Ice-induced Vibrations of Vertically Sided Model Structures

Abstract

Offshore wind energy has very recently begun expanding into subarctic regions with seasonally ice-infested waters like the Baltic Sea. For offshore wind turbines with conventional support structures such as monopiles and jackets that are typically flexible and vertically sided, the phenomenon known as ice-induced vibrations can develop. In response to the growing interest in offshore wind in the Baltic Sea and in further validating a state-of-the-art numerical model for ice-structure interaction, the Ice-induced Vibrations of Offshore Structures
(IVOS) project has been coordinated with the Hamburg Ship Model Basin (HSVA) and many academic and industry partners—including TU Delft and NTNU—in order to enhance understanding of the topic via a comprehensive laboratory testing campaign.
In this thesis, specific data are selected fromthe extensive IVOS Phase 2 tests such that a comparative analysis is performed between two different model-scale structures, one with circular cross-section and another with rectangular cross-section, that were subjected to ice-induced vibrations in the frequency lock-in regime. Preceding the comparative analysis, the data from the IVOS Phase 2 tests are organized into a database and post-processing tools are developed to facilitate further research by supplying analysis-ready data sets.
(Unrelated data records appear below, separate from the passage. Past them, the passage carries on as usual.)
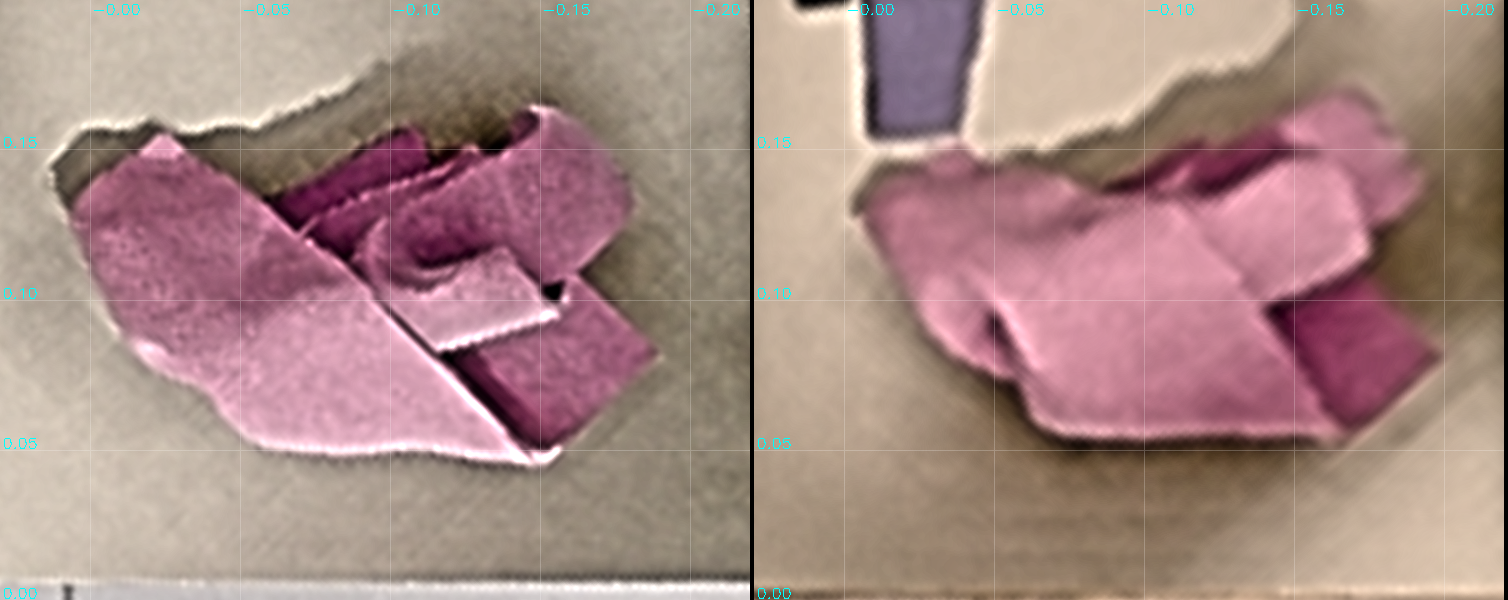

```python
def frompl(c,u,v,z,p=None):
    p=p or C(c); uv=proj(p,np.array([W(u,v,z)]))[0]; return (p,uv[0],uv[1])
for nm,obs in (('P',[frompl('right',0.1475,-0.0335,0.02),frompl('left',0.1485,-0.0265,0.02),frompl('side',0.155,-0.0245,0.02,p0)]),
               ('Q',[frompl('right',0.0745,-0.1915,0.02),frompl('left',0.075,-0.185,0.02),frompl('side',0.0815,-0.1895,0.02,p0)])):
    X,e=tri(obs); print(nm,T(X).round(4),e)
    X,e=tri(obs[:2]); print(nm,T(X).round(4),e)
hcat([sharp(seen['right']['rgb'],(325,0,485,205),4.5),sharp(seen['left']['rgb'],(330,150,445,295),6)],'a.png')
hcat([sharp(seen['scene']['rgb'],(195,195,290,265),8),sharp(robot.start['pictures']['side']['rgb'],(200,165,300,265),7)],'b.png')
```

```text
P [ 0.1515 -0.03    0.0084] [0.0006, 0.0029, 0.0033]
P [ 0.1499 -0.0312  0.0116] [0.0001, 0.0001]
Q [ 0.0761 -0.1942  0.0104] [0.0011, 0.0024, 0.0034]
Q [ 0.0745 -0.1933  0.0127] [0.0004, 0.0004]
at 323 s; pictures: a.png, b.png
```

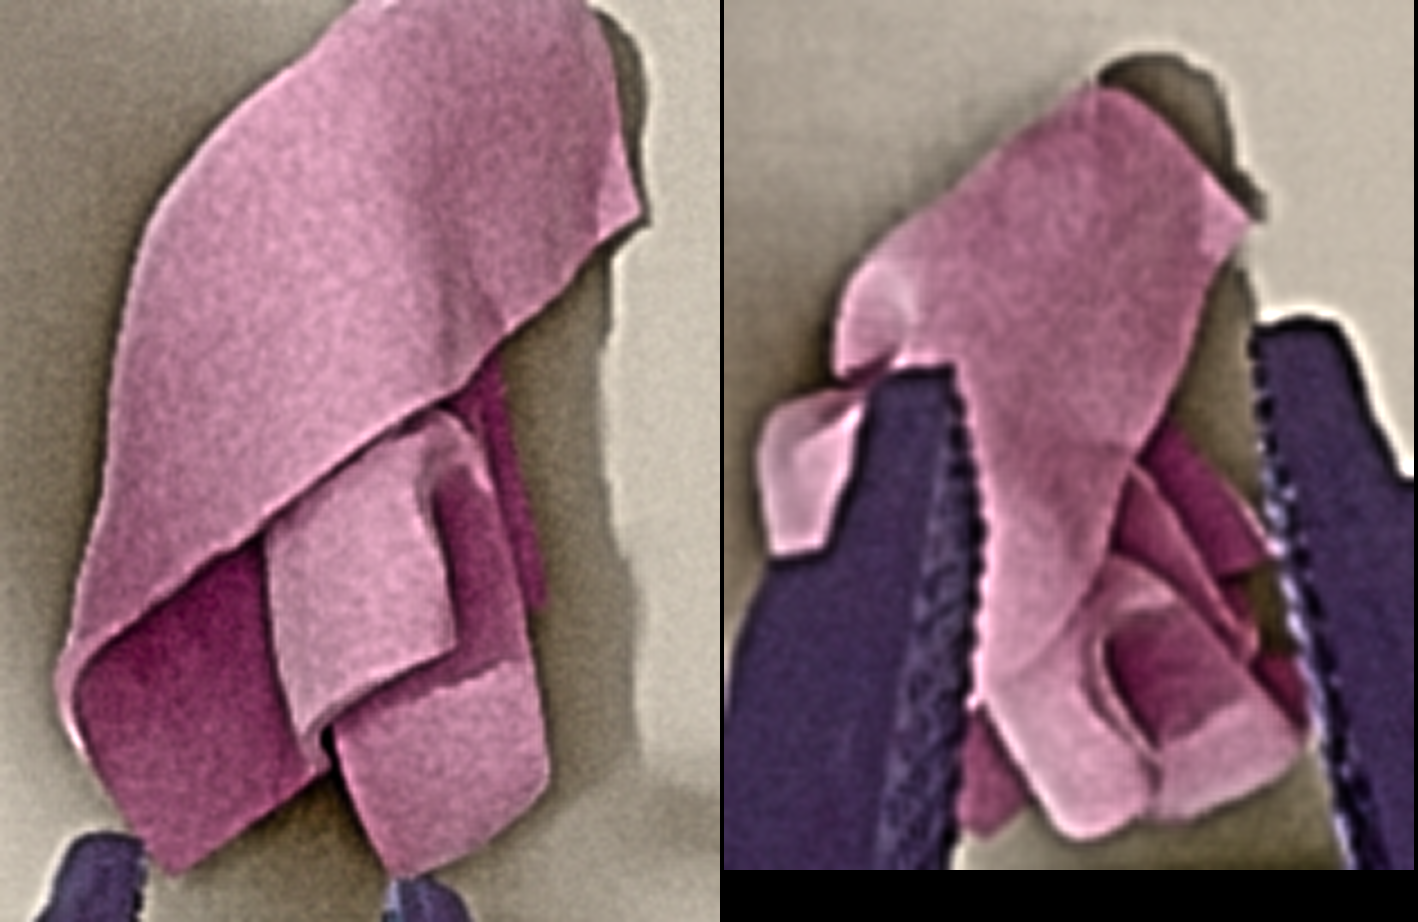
Included in the post-processing tools is an attempt to determine ice-induced global loads from uncalibrated tactile sensor data, which offers insight into the relationship between the relative pressure distributions along the ice-structure interface and the ice-induced global forces on the model structure.
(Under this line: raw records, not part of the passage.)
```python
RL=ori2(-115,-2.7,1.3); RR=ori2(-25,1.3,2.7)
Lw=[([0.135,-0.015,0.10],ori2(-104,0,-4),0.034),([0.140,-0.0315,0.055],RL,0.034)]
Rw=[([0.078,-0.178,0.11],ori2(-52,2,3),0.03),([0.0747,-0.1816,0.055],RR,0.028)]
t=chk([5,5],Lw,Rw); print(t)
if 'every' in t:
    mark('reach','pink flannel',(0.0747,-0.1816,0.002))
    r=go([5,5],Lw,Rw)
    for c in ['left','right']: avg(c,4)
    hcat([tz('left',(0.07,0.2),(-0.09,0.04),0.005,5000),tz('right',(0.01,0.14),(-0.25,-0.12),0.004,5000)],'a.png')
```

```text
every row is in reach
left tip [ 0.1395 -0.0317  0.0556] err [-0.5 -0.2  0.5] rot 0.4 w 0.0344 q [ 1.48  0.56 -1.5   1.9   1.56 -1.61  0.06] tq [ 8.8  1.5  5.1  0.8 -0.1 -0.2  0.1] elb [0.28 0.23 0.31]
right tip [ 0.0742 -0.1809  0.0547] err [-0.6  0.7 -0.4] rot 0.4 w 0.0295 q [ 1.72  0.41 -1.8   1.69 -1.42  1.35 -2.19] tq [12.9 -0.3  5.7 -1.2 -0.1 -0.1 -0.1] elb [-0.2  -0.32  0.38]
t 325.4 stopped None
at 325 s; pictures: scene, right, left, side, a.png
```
The comparative analysis garnered qualitative information about the frequency lock-in regime and buckling failure of ice. It is observed that frequency lock-in vibrations usually persisted regardless of buckling events. For the frequency lock-in regime, the ice-induced global loads on the circular cross-section structure are generally lower than those for the rectangular cross-section structure. It is unclear whether the difference in global loads between the structures is caused by the difference in cross-sectional shape, other structural properties, ice properties, or combinations thereof. The analysis of the energy of the system is intriguing but does not offer lucid conclusions. However, the quasi-figure-eight pattern from the x-direction and derived y-direction structural displacements is an enlightening discovery that may explain inconsistencies in the energy of the system. Based on the general configuration of the test apparatus from the IVOS Phase 2 tests and the results from the comparative analysis, it can be concluded that ice-induced vibrations of the model-scale structures in the frequency lock-in regime should be regarded as a two-dimensional problem.